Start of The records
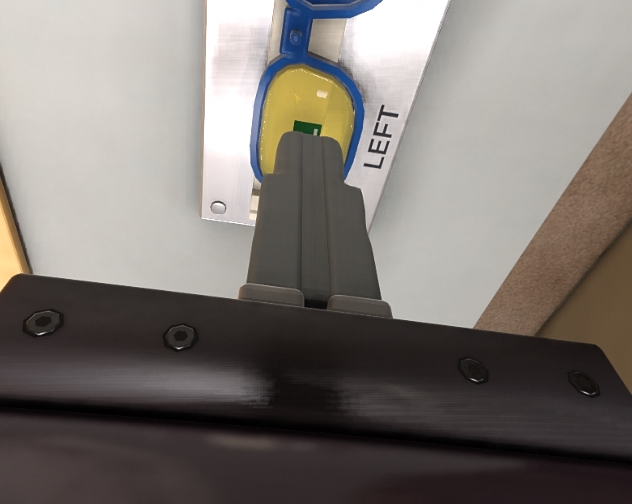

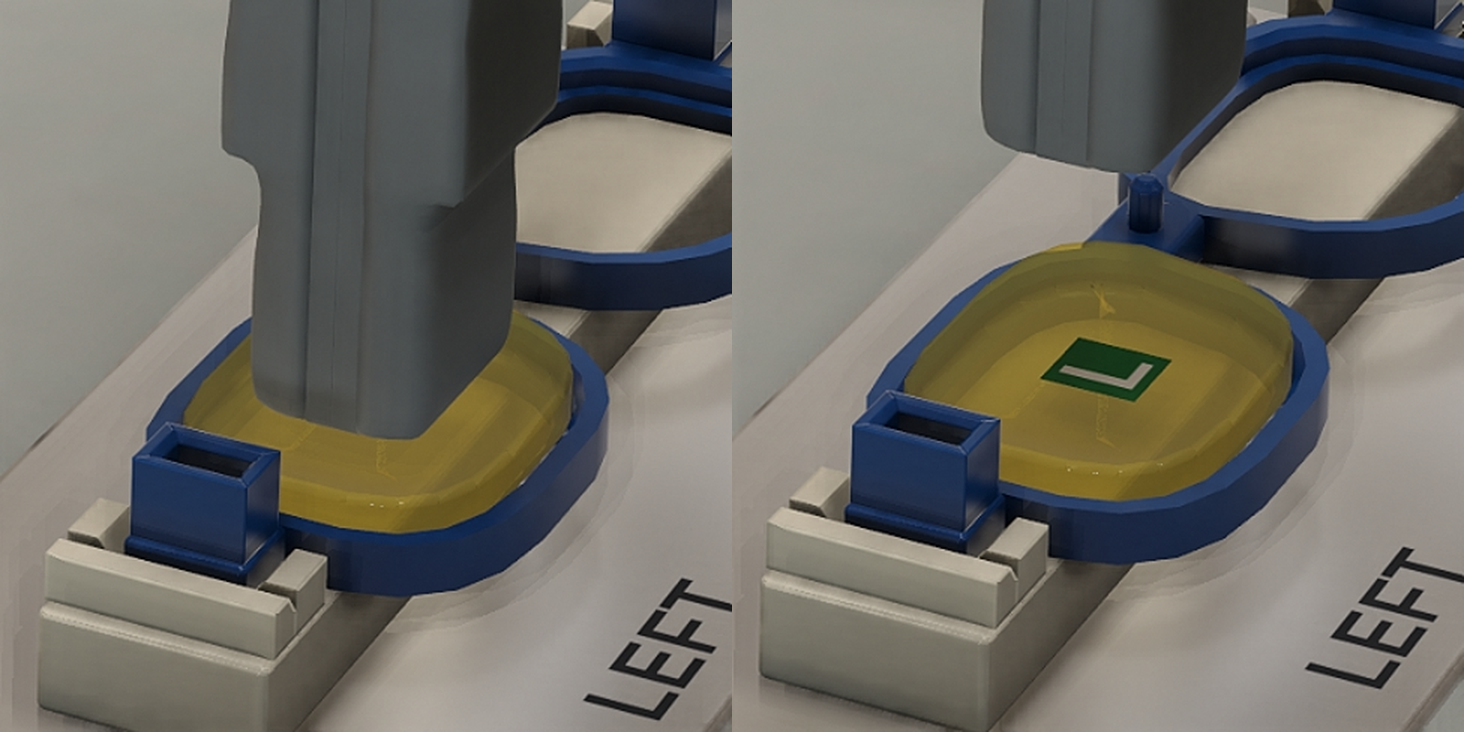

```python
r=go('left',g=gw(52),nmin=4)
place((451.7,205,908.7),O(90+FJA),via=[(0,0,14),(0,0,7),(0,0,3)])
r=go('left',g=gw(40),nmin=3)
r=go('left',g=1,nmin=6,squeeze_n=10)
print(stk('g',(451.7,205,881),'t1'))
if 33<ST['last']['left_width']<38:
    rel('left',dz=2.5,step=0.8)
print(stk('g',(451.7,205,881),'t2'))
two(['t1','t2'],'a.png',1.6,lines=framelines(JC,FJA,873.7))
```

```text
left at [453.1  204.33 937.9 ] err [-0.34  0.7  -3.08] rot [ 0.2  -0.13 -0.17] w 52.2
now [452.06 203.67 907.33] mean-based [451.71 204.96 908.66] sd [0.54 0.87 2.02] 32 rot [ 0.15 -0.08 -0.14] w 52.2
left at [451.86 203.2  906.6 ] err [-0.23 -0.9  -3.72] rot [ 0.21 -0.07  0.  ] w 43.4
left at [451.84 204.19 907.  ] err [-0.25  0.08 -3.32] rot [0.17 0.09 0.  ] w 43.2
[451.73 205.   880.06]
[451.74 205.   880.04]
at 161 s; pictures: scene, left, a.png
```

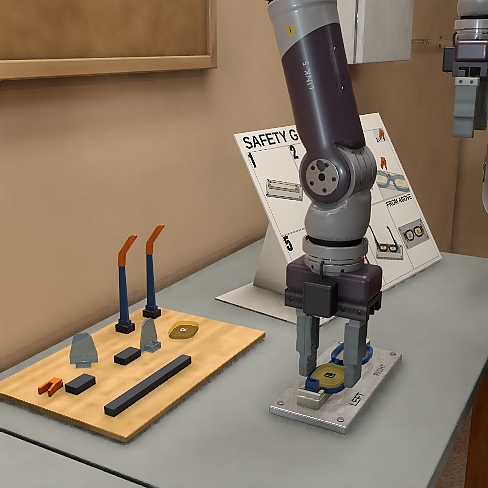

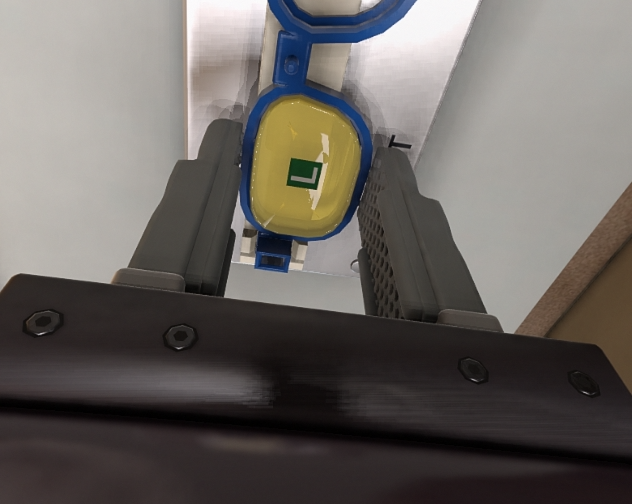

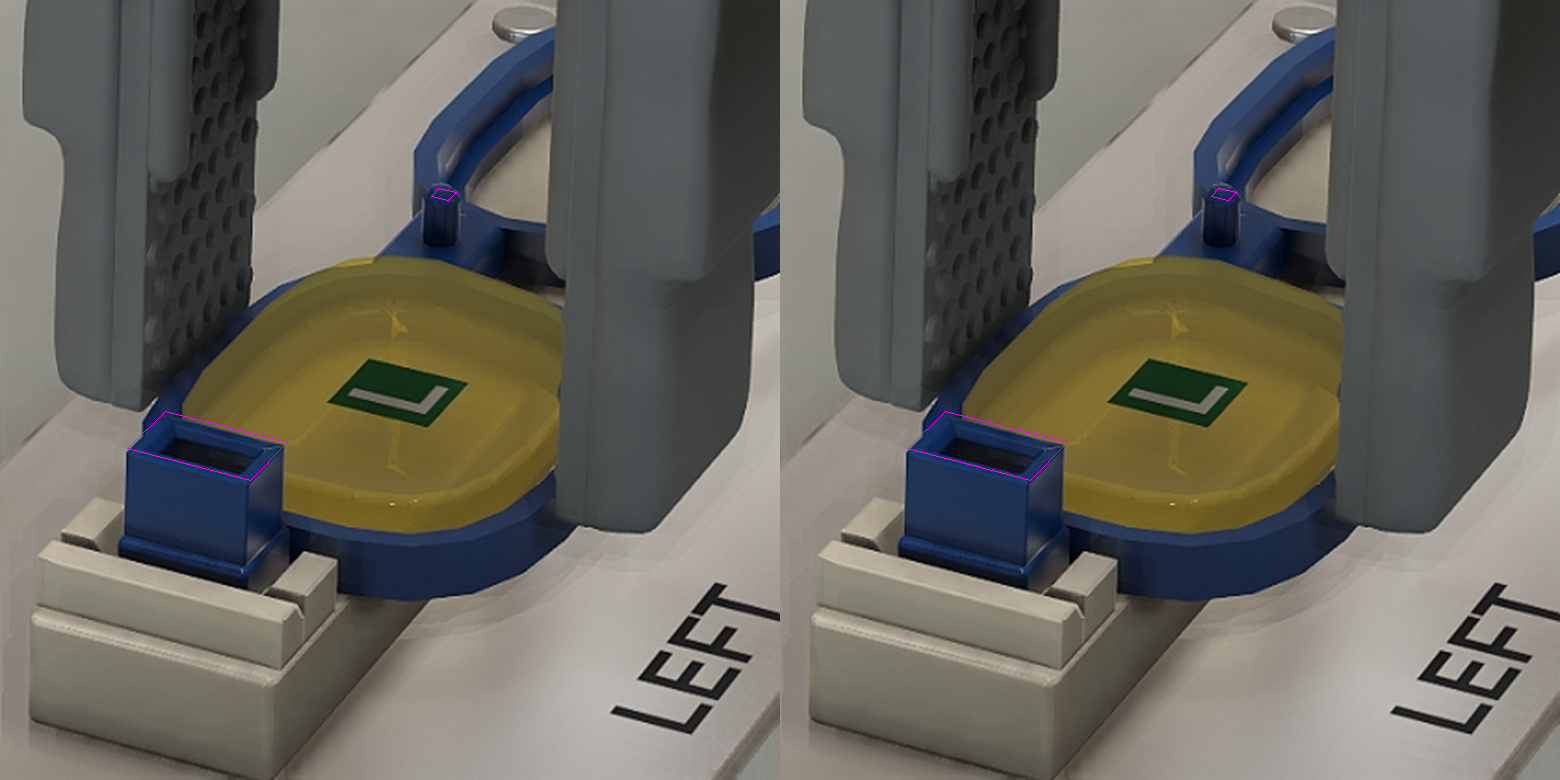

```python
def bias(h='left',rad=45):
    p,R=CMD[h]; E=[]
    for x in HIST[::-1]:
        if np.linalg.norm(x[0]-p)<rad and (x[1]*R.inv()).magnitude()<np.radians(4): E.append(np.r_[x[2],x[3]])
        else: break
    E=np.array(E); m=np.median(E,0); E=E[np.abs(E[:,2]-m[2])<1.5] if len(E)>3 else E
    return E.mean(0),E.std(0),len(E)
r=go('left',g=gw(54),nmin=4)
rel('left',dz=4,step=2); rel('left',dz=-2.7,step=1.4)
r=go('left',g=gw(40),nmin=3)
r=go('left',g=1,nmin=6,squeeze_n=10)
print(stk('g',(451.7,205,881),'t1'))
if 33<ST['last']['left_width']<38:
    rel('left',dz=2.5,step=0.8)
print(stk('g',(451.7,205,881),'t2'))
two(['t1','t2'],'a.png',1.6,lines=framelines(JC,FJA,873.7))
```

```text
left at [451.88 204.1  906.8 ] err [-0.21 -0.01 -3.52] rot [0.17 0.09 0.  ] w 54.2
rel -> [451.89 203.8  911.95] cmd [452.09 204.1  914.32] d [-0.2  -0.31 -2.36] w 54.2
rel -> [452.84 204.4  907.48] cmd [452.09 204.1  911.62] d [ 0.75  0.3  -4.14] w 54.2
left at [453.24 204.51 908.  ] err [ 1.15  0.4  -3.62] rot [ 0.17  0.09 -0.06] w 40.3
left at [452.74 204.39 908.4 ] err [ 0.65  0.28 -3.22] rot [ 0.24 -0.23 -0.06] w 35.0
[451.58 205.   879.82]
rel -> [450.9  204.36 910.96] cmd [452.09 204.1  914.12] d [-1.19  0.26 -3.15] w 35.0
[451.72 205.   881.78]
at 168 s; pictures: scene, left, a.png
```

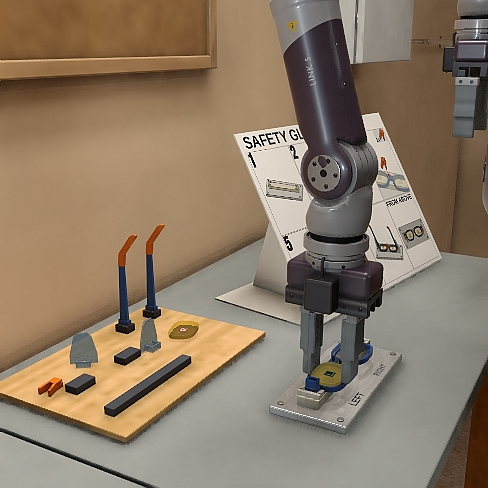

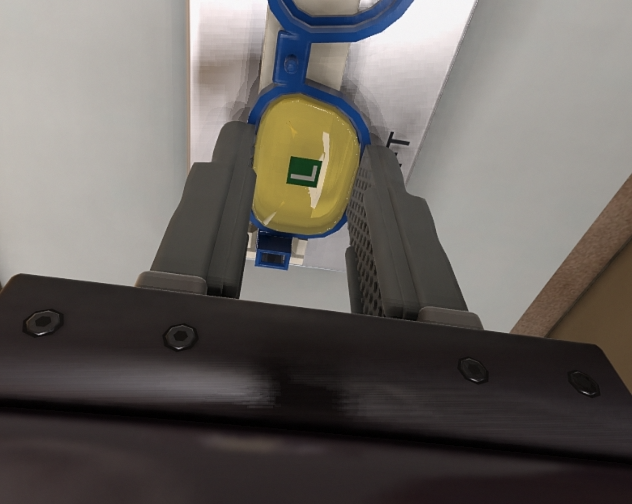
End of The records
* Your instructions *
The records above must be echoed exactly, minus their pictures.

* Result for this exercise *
```python
r=go('left',g=gw(52),nmin=4)
place((451.7,205,908.7),O(90+FJA),via=[(0,0,14),(0,0,7),(0,0,3)])
r=go('left',g=gw(40),nmin=3)
r=go('left',g=1,nmin=6,squeeze_n=10)
print(stk('g',(451.7,205,881),'t1'))
if 33<ST['last']['left_width']<38:
    rel('left',dz=2.5,step=0.8)
print(stk('g',(451.7,205,881),'t2'))
two(['t1','t2'],'a.png',1.6,lines=framelines(JC,FJA,873.7))
```

```text
left at [453.1  204.33 937.9 ] err [-0.34  0.7  -3.08] rot [ 0.2  -0.13 -0.17] w 52.2
now [452.06 203.67 907.33] mean-based [451.71 204.96 908.66] sd [0.54 0.87 2.02] 32 rot [ 0.15 -0.08 -0.14] w 52.2
left at [451.86 203.2  906.6 ] err [-0.23 -0.9  -3.72] rot [ 0.21 -0.07  0.  ] w 43.4
left at [451.84 204.19 907.  ] err [-0.25  0.08 -3.32] rot [0.17 0.09 0.  ] w 43.2
[451.73 205.   880.06]
[451.74 205.   880.04]
at 161 s; pictures: scene, left, a.png
```




```python
def bias(h='left',rad=45):
    p,R=CMD[h]; E=[]
    for x in HIST[::-1]:
        if np.linalg.norm(x[0]-p)<rad and (x[1]*R.inv()).magnitude()<np.radians(4): E.append(np.r_[x[2],x[3]])
        else: break
    E=np.array(E); m=np.median(E,0); E=E[np.abs(E[:,2]-m[2])<1.5] if len(E)>3 else E
    return E.mean(0),E.std(0),len(E)
r=go('left',g=gw(54),nmin=4)
rel('left',dz=4,step=2); rel('left',dz=-2.7,step=1.4)
r=go('left',g=gw(40),nmin=3)
r=go('left',g=1,nmin=6,squeeze_n=10)
print(stk('g',(451.7,205,881),'t1'))
if 33<ST['last']['left_width']<38:
    rel('left',dz=2.5,step=0.8)
print(stk('g',(451.7,205,881),'t2'))
two(['t1','t2'],'a.png',1.6,lines=framelines(JC,FJA,873.7))
```

```text
left at [451.88 204.1  906.8 ] err [-0.21 -0.01 -3.52] rot [0.17 0.09 0.  ] w 54.2
rel -> [451.89 203.8  911.95] cmd [452.09 204.1  914.32] d [-0.2  -0.31 -2.36] w 54.2
rel -> [452.84 204.4  907.48] cmd [452.09 204.1  911.62] d [ 0.75  0.3  -4.14] w 54.2
left at [453.24 204.51 908.  ] err [ 1.15  0.4  -3.62] rot [ 0.17  0.09 -0.06] w 40.3
left at [452.74 204.39 908.4 ] err [ 0.65  0.28 -3.22] rot [ 0.24 -0.23 -0.06] w 35.0
[451.58 205.   879.82]
rel -> [450.9  204.36 910.96] cmd [452.09 204.1  914.12] d [-1.19  0.26 -3.15] w 35.0
[451.72 205.   881.78]
at 168 s; pictures: scene, left, a.png
```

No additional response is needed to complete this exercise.